Hence this long, convoluted explanation to why I haven’t posted anything since December, and how I plan to get back on the swing of things. The old Ana is back!

I’ve gone back to spending time with those I care about – including God. I do practice with my Interpretapes during my commute, but only on the way back home. On my way to work, I enjoy listening to worship music, recognizing that this is good for my soul. And in the evening, instead of memorizing legal terminology, I read for sheer pleasure. Oh, yeah.

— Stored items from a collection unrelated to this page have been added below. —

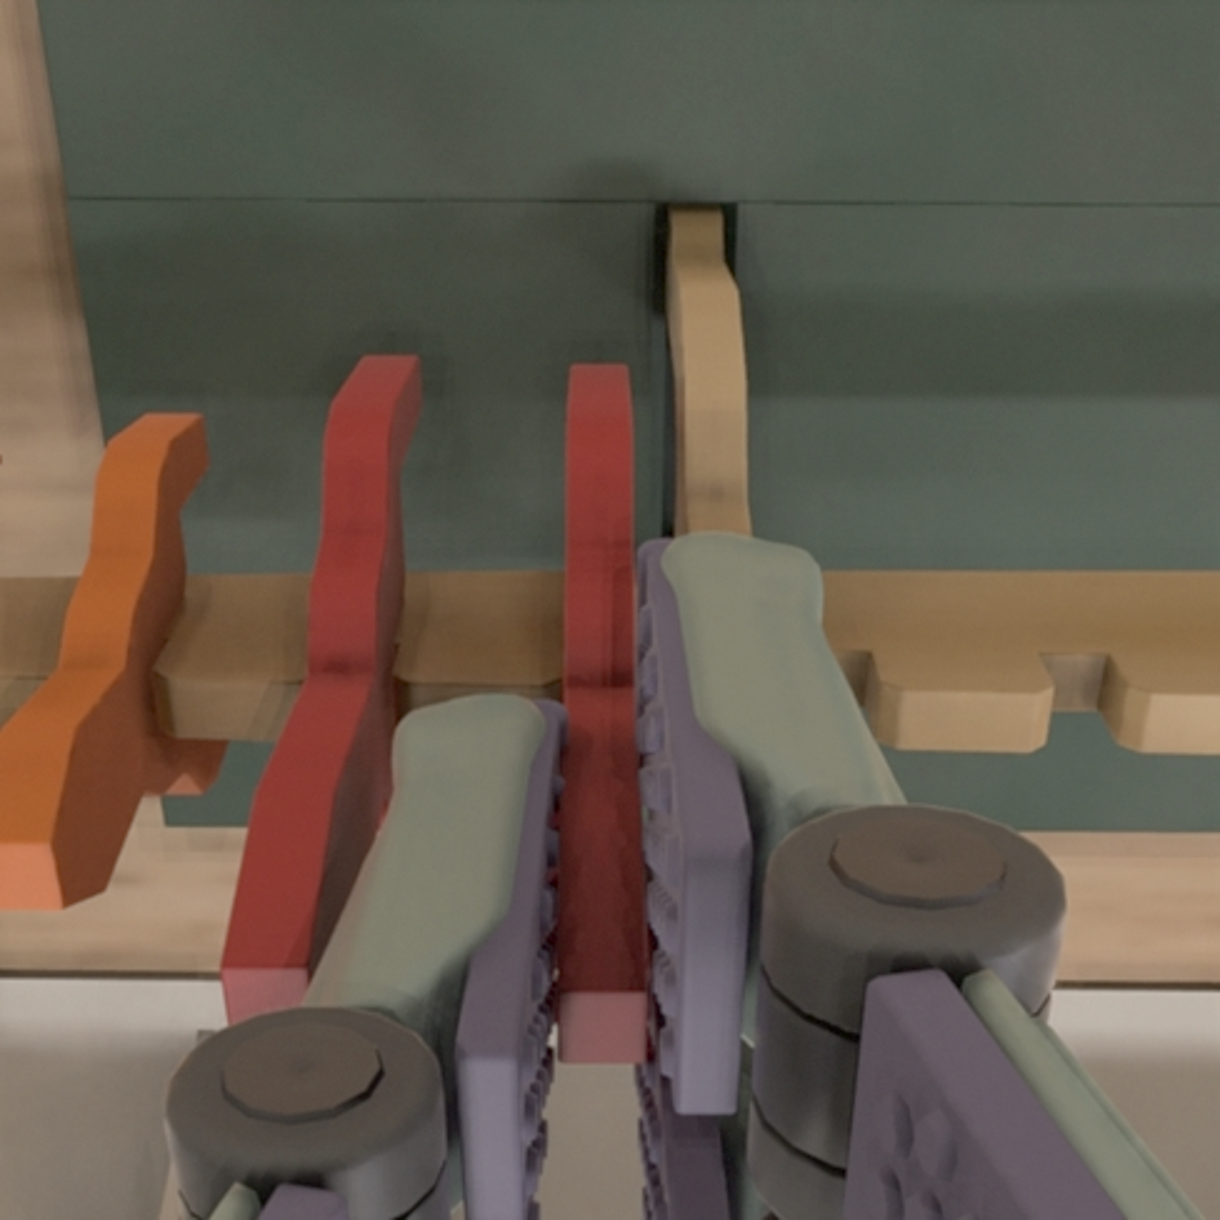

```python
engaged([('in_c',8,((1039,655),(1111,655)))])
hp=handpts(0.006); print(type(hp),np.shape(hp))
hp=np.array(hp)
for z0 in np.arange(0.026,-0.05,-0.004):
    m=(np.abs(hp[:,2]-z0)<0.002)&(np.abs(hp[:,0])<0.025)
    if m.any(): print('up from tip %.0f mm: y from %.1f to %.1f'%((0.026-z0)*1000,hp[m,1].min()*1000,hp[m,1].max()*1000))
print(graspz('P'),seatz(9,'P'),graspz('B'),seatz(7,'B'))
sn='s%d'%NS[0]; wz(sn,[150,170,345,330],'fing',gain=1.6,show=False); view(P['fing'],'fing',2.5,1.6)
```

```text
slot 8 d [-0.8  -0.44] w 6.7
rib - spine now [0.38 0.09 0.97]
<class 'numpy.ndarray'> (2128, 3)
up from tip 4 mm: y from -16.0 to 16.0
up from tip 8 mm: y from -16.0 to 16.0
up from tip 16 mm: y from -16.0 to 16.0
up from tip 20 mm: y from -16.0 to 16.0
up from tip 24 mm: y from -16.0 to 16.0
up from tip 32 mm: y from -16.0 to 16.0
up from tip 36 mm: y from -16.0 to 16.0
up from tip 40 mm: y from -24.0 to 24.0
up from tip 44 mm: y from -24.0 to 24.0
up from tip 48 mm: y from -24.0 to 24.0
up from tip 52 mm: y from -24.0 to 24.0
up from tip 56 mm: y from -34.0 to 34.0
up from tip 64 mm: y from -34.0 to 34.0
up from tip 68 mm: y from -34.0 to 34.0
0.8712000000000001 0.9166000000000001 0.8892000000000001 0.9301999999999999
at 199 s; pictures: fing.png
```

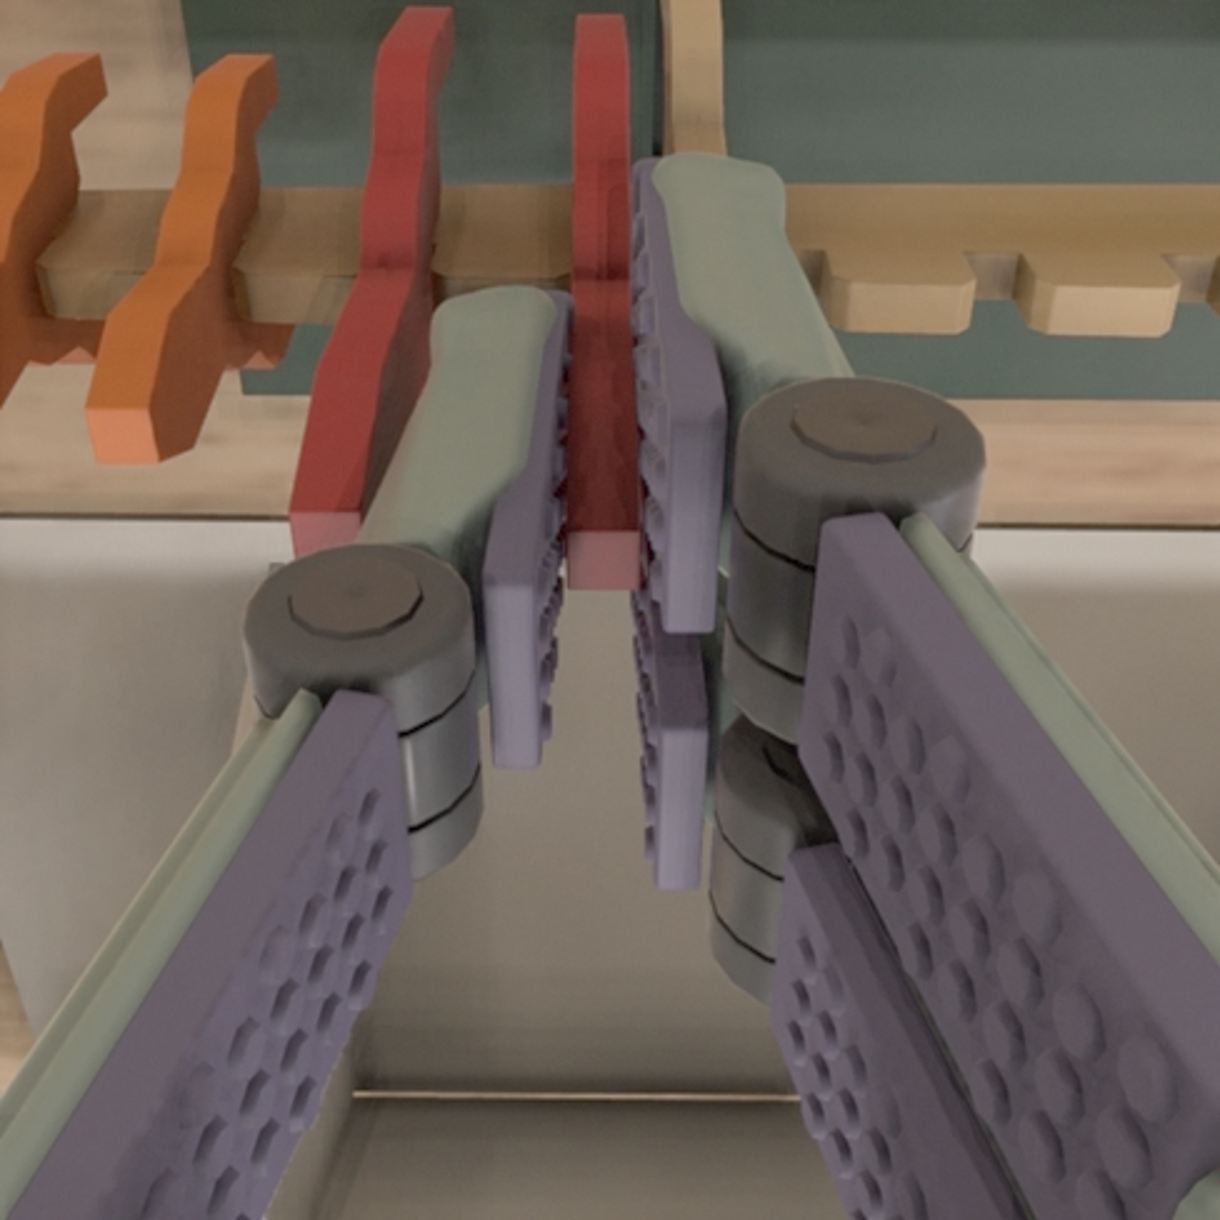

Do you know what I’ve discovered as of lately? That the time I spend studying seems so much more productive when I take care of myself. And I’m way more pleasant and happier when I put my trust in God instead of in my own strives to make things happen.

I’m about to get up and move on to the next item on my to-do list. But this time I’m not feeling overwhelmed. Instead, I’m taking a deep breath, exhaling very slowly. A glace through my window lets me know that the weather outside is beautiful. Taking my dog Princess for a walk will be a delight. I can hear the birds chirping and the wind blowing. Can’t help but smile. The soft tumble of my dryer reminds me it’s time to put laundry away. I’m alive again.